The Failure of Operation-Market-Garden and Battle of the Dikes
Below you will find the details of Operation-Market-Garden and Battle of the Dikes ... The Battle of the Scheldt, also known as "Battle of the Dikes” was a series of military operations which took place in northern Belgium and the southwestern Netherlands during the Second World War from October 2 to November 8 of 1944.
By September, 1944, it had become urgent for the Allies to clear both banks of the Scheldt in order to open the port of Antwerp to Allied shipping. Since the Allied forces had landed in Normandy, France on D-Day, June 6, 1944, the British Second Army had pushed forward into the Low Countries and captured Brussels and Antwerp, the latter with its ports still intact. But the advance halted with the British in possession of Antwerp, while the Germans still controlled the Scheldt Estuary.
Nothing was done about the blocked Antwerp ports during September because most of the strained Allied resources were allocated to Operation-Market-Garden, a bold plan for a single thrust into Germany which began on September 17. In the meantime, German forces on the Scheldt were able to plan a defense.
By early October, after Operation-Market-Garden had failed with heavy losses, Allied forces led by the First Canadian Army set out to bring the Antwerp port under control. But the well-established German defenders staged an effective delaying action. Complicated by the waterlogged terrain, the Battle of the Scheldt proved to be an especially grueling and costly campaign. Historians have largely ignored it until recent years.
Return to Belgium Culture
The Calgary fighters would be more successful by securing Woensdrecht, Beveland and Walcheren. The Canadians achieved their first objective, but suffered a lot of casualties.

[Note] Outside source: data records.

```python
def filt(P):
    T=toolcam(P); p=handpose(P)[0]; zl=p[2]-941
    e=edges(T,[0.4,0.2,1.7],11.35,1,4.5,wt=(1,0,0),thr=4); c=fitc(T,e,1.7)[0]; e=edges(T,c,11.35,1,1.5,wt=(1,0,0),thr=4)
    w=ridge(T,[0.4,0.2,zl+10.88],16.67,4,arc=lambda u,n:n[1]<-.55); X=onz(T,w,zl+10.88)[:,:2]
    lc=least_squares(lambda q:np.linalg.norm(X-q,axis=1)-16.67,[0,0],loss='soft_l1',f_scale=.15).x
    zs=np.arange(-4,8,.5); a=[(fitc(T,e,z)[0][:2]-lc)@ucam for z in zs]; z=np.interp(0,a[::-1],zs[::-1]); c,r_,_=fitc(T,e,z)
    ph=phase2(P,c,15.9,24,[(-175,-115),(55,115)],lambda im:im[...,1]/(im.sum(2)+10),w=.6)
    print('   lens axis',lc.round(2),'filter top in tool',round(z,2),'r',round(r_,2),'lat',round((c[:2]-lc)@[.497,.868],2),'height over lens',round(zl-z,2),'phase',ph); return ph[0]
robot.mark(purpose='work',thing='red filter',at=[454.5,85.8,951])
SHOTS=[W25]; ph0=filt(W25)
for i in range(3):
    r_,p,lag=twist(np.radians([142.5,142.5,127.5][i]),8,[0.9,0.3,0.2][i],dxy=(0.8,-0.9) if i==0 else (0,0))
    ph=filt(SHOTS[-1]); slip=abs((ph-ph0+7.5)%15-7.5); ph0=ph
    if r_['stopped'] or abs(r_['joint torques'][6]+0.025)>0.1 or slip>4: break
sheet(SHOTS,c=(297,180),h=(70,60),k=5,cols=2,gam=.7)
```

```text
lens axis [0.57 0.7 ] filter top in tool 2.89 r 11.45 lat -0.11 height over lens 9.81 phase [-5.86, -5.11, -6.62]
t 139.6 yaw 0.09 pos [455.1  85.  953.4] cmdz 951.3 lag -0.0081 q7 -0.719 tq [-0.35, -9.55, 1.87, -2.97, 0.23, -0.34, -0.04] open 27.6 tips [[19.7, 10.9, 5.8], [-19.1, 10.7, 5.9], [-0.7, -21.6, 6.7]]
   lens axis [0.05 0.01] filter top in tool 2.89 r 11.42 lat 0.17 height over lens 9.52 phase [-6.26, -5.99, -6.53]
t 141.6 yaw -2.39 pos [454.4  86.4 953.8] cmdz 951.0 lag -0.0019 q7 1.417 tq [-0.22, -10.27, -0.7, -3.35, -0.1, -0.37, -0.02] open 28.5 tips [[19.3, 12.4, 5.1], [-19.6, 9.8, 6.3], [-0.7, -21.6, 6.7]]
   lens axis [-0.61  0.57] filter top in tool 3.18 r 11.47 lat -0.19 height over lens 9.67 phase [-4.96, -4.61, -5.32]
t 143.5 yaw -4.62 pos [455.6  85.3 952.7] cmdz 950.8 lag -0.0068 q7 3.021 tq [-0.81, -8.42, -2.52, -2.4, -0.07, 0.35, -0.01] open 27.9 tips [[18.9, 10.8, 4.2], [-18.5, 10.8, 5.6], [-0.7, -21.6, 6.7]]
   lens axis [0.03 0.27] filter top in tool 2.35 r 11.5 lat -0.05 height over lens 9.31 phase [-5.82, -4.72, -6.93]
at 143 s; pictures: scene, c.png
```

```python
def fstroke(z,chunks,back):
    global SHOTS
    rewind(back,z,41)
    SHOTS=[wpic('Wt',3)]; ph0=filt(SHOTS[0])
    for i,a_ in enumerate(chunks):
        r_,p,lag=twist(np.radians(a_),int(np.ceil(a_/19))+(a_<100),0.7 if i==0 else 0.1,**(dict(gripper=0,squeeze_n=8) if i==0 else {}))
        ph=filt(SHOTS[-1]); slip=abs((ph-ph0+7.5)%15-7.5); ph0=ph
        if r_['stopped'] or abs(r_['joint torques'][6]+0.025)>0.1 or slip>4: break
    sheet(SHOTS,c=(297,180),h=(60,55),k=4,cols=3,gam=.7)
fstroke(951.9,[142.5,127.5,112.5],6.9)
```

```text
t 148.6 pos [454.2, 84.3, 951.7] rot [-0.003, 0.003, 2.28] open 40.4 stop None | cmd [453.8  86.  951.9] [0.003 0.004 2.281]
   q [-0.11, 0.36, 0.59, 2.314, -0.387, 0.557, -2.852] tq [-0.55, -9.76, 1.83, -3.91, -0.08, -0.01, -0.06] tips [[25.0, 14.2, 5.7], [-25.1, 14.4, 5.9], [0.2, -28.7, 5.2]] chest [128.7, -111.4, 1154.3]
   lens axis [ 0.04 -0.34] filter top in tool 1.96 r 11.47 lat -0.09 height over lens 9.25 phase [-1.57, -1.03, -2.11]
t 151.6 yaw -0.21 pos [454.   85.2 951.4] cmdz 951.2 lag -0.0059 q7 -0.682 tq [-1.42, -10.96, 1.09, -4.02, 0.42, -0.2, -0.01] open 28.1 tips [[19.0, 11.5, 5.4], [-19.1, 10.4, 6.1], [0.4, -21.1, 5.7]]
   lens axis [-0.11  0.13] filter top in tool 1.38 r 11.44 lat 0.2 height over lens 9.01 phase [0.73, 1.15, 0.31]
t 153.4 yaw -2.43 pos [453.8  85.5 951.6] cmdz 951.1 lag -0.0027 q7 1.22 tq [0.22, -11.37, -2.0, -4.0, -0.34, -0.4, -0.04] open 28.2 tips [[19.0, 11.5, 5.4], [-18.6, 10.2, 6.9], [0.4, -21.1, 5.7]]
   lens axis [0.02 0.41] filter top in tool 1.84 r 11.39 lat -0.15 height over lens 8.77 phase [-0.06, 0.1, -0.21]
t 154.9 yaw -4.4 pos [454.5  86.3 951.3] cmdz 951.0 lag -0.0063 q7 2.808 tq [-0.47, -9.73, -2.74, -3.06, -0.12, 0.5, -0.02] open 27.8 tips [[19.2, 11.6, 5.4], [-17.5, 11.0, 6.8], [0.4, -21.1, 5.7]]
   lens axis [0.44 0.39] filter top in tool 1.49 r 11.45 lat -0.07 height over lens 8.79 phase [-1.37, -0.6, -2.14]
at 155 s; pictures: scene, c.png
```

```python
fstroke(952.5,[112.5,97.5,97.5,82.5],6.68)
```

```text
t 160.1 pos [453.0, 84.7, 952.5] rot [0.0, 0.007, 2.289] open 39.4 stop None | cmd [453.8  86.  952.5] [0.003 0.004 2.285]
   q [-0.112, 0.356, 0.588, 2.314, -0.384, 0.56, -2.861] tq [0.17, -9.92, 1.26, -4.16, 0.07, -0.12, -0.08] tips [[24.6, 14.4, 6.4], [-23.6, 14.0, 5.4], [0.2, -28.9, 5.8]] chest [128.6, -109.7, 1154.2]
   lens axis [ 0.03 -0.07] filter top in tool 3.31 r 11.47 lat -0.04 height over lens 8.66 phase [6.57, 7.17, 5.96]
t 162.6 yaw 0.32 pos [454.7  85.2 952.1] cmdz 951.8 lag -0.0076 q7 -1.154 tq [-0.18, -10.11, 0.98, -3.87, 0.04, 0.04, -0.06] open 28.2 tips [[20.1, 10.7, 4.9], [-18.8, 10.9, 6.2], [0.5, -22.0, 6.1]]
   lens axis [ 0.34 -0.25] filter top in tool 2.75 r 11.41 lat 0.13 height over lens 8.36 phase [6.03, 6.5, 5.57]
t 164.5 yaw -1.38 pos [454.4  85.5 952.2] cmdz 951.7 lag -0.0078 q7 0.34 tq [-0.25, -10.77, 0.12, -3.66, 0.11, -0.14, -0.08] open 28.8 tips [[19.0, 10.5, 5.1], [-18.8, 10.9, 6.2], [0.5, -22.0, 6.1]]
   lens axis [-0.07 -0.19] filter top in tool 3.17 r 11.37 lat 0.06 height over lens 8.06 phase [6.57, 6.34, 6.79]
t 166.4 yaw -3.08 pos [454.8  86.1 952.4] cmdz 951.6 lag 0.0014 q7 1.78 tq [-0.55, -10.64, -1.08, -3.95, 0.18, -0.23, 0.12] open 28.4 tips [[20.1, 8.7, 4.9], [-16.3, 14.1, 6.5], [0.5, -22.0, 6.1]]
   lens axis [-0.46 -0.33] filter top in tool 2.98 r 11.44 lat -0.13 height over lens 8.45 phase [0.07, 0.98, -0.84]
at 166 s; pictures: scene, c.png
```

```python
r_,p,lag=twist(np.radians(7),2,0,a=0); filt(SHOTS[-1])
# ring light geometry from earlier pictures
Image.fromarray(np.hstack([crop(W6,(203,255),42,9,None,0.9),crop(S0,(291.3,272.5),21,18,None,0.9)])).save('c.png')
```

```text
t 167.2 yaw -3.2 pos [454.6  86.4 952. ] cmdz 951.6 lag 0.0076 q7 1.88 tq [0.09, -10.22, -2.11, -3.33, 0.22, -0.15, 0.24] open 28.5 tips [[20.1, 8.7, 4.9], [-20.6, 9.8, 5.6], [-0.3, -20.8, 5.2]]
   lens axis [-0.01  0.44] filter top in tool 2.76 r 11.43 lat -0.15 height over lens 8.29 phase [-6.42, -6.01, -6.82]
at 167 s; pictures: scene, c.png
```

At this point, field-marshal Montgomery him self recognized the opportunity and he issued the direct opening of the Scheldt as a top priority.
The British armies launched operation Switchback that would liberate the cities Knokke and Sea Bruges eliminating all German forces south of the Scheldt.
With operation Vitality, the British 52nd and the Canadian 6th would clear the canal line from German forces. This was part III of clearing the Scheldt.
The fourth phase was operation Infatuate. The island of Walcheren still was in German hands and clearing this was necessary to open the port of Antwerp.After five weeks of difficult fighting, the First Canadian Army, bolstered by attached troops from several other countries, was successful in winning the Scheldt after numerous amphibious assaults, crossing of canals, and fighting over open ground. Both land and water were mined, and the Germans defended their retreating line with artillery and snipers.
The Allies finally cleared the port areas on November 8, but at a cost of 12,873 Allied casualties (killed, wounded, or missing), half of them Canadians.
Once the German defenders were no longer a threat, it was an additional three weeks before the first ship carrying Allied supplies was able to unload in Antwerp (on November 29, 1944) due to the necessity of de-mining the harbor.
At the end of this 5 week campaign, Canadian soldiers captured more then 40,000 German prisoners.
Germany recognized the importance of their loss and would try to recapture Antwerp in the battle of the Bulge. They also tried to destroy the harbor by firing more then half of the V2 bombs they had on Antwerp. The German troops were too weak though to prevent that the allied forces advanced from Paris to the Rhine witch would be one of the final phases of the Western Europe Campaign.